Puis le 2 octobre 1935, il porte sur son carnet journalier cette notation : «accablé de commandes — Mais relation la plus importante : Harper’s Bazaar et sa directrice Carmel Snow veulent publier deux photos de moi, chaque mois sur deux pages et proposent 3 000 francs — Cette affaire traîne par ma négligence depuis un an». Ainsi débute une collaboration de près de trente ans avec Carmel Snow et Harper’s Bazaar pour lequel il réalise des reportages écrits et photographiques.

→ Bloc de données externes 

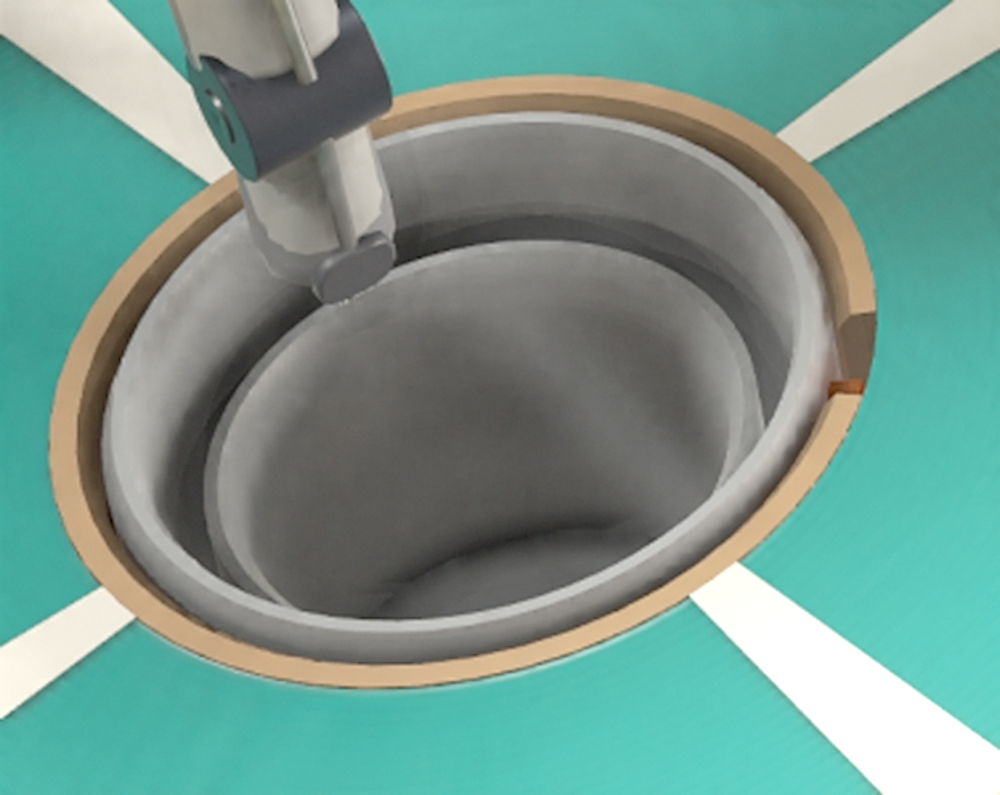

Les années 30 constituent , dans le parcours de Brassaï, une période d’une incroyable fécondité créatrice. Sans exclusive, il travaille aussi bien pour les revues les plus contemporaines dans le domaine de l’art, que pour les magazines les plus populaires. On retrouve ainsi ses personnages marginaux dans Verve, Art et Médecine ou Bifur, mais aussi dans Paris-Magazine ou France Tabou...
La seule différence consiste dans sa capacité de mise en scène des personnages pour les magazines populaires : cambriolage de voyous, attaque nocturne dans les cours parisiennes tandis que sa fréquentation des bars à la mode lui permet de photographier, sans trop de problèmes les filles de joie, les homosexuels, les habitués des bals populaires que l’on retrouvera dans son ouvrage Paris Secret . Il côtoie tous ces personnages, attise leur confiance, prend le temps de poser son regard et son appareil sur eux, comme il le fit avec cette incroyable série sur ces noctambules qui se reflètent dans un miroir.

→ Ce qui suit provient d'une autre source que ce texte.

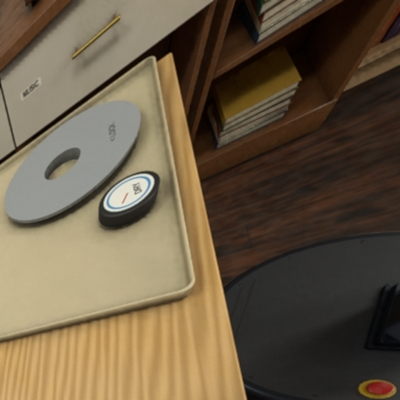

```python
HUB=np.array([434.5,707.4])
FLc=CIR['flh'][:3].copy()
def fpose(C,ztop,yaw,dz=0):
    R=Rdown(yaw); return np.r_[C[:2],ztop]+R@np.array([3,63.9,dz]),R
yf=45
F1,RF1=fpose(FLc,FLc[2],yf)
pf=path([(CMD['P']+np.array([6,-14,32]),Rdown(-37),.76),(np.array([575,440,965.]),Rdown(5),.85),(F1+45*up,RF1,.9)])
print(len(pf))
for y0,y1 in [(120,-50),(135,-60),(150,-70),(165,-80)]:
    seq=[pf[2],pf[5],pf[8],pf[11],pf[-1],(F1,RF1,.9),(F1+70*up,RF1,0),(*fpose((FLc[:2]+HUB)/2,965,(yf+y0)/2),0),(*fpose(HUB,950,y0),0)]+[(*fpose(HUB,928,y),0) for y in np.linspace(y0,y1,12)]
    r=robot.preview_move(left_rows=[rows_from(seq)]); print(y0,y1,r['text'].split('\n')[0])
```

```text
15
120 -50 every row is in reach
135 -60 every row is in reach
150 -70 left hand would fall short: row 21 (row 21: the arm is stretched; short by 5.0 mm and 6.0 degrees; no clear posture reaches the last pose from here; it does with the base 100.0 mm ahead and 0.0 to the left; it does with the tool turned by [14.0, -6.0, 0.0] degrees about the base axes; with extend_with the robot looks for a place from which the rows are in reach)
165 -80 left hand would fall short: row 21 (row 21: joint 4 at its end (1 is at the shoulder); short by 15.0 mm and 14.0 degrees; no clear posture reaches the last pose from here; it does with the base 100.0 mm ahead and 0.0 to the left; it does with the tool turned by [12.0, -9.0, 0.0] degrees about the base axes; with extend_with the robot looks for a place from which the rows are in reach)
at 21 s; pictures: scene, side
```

Mais n’oublions pas que Brassaï est en outre un homme de conviction ; aussi refusant au lendemain de la guerre les horreurs qui ont mis à mal la vie humaine, il poursuit avec obstination le travail aussi déroutant que solitaire qu’il avait engagé pour le Minotaure et traque sur les murs de la ville ces signes mystérieux porteurs de la parole des disparus, ces traces magiques gravées contre l’oubli, cet art populaire au cœur de la création intemporelle que sont les graffiti.
Il déchiffre la vie dans la lecture du mur, il pose un regard attendri sur les serments gravés dans les arbres, il établit la chronologie du monde en visitant la ville, la prison, les murs des cavernes et ceux de l’usine.
Une autre rencontre majeure fut celle qui le conduisit à photographier tout l’oeuvre sculpté de Picasso et , au fil du temps, ses divers ateliers, puis à composer ses Conversations avec Picasso qui retracent leurs échanges au jour le jour sur l’art et la vie pendant plus de trente ans.